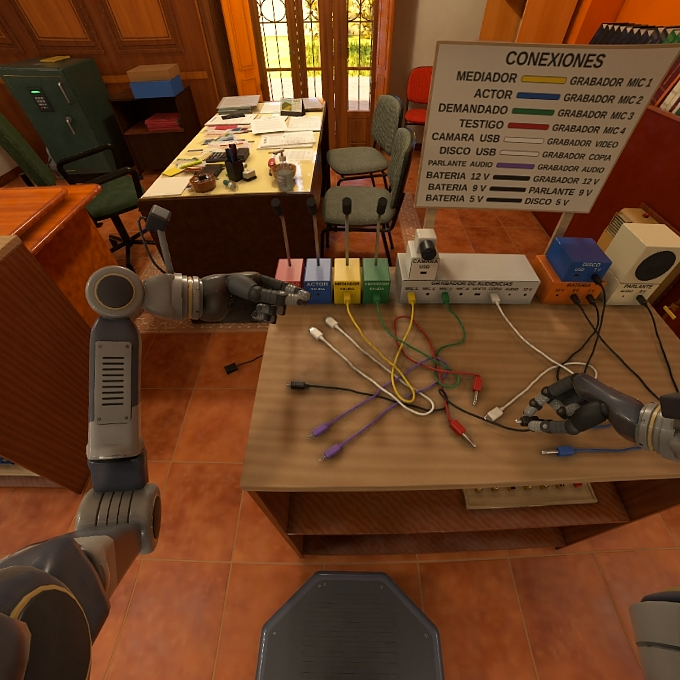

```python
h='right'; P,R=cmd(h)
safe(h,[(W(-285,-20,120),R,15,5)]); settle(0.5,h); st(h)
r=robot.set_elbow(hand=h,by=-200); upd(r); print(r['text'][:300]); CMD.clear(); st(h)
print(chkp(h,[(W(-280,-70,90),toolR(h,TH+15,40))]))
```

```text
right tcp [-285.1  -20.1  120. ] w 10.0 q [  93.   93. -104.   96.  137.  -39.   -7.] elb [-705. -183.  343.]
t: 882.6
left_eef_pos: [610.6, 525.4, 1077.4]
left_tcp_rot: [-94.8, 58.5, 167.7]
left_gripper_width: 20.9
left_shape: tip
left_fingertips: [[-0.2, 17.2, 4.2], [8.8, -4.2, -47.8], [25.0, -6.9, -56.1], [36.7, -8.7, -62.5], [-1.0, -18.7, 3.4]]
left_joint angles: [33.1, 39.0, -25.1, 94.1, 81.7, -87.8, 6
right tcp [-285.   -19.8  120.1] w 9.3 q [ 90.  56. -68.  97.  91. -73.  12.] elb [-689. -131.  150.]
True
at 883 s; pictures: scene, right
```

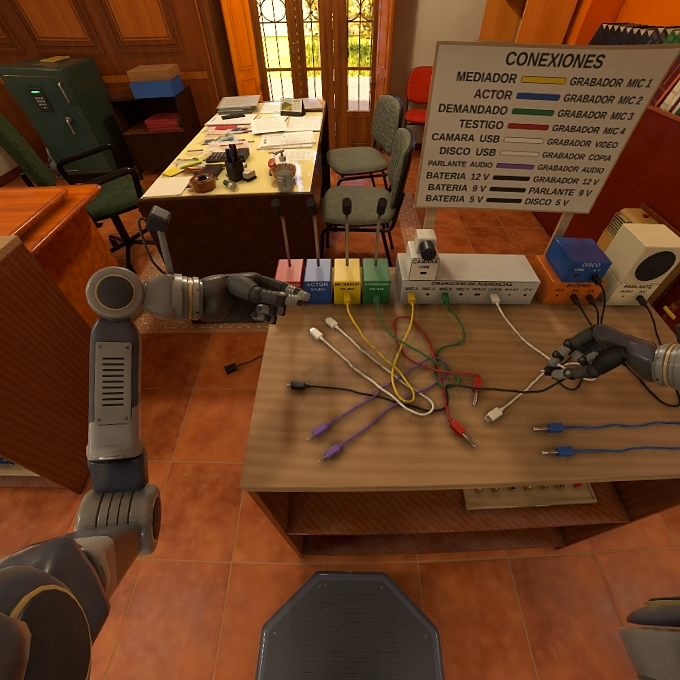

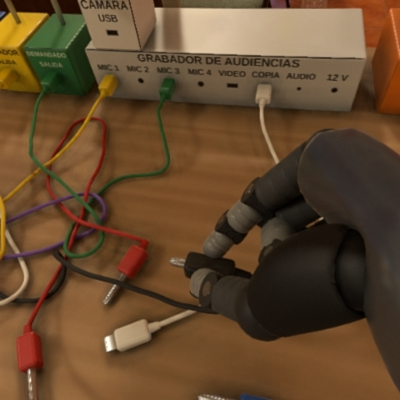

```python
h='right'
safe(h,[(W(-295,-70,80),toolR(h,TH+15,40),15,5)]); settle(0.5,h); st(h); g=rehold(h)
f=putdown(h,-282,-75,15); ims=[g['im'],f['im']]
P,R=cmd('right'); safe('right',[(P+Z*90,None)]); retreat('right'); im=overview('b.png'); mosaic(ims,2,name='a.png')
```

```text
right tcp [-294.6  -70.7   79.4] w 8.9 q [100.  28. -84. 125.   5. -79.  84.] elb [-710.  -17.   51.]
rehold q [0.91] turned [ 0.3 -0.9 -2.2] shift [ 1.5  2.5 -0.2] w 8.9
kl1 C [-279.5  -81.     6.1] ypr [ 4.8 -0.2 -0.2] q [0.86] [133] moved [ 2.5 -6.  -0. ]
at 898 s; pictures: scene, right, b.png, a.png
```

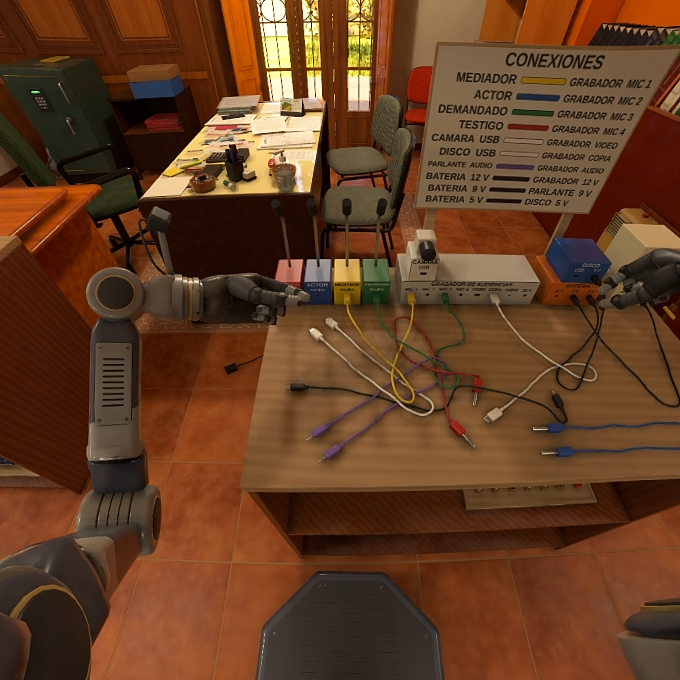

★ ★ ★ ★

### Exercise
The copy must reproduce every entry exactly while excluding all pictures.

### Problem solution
```python
h='right'; P,R=cmd(h)
safe(h,[(W(-285,-20,120),R,15,5)]); settle(0.5,h); st(h)
r=robot.set_elbow(hand=h,by=-200); upd(r); print(r['text'][:300]); CMD.clear(); st(h)
print(chkp(h,[(W(-280,-70,90),toolR(h,TH+15,40))]))
```

```text
right tcp [-285.1  -20.1  120. ] w 10.0 q [  93.   93. -104.   96.  137.  -39.   -7.] elb [-705. -183.  343.]
t: 882.6
left_eef_pos: [610.6, 525.4, 1077.4]
left_tcp_rot: [-94.8, 58.5, 167.7]
left_gripper_width: 20.9
left_shape: tip
left_fingertips: [[-0.2, 17.2, 4.2], [8.8, -4.2, -47.8], [25.0, -6.9, -56.1], [36.7, -8.7, -62.5], [-1.0, -18.7, 3.4]]
left_joint angles: [33.1, 39.0, -25.1, 94.1, 81.7, -87.8, 6
right tcp [-285.   -19.8  120.1] w 9.3 q [ 90.  56. -68.  97.  91. -73.  12.] elb [-689. -131.  150.]
True
at 883 s; pictures: scene, right
```



```python
h='right'
safe(h,[(W(-295,-70,80),toolR(h,TH+15,40),15,5)]); settle(0.5,h); st(h); g=rehold(h)
f=putdown(h,-282,-75,15); ims=[g['im'],f['im']]
P,R=cmd('right'); safe('right',[(P+Z*90,None)]); retreat('right'); im=overview('b.png'); mosaic(ims,2,name='a.png')
```

```text
right tcp [-294.6  -70.7   79.4] w 8.9 q [100.  28. -84. 125.   5. -79.  84.] elb [-710.  -17.   51.]
rehold q [0.91] turned [ 0.3 -0.9 -2.2] shift [ 1.5  2.5 -0.2] w 8.9
kl1 C [-279.5  -81.     6.1] ypr [ 4.8 -0.2 -0.2] q [0.86] [133] moved [ 2.5 -6.  -0. ]
at 898 s; pictures: scene, right, b.png, a.png
```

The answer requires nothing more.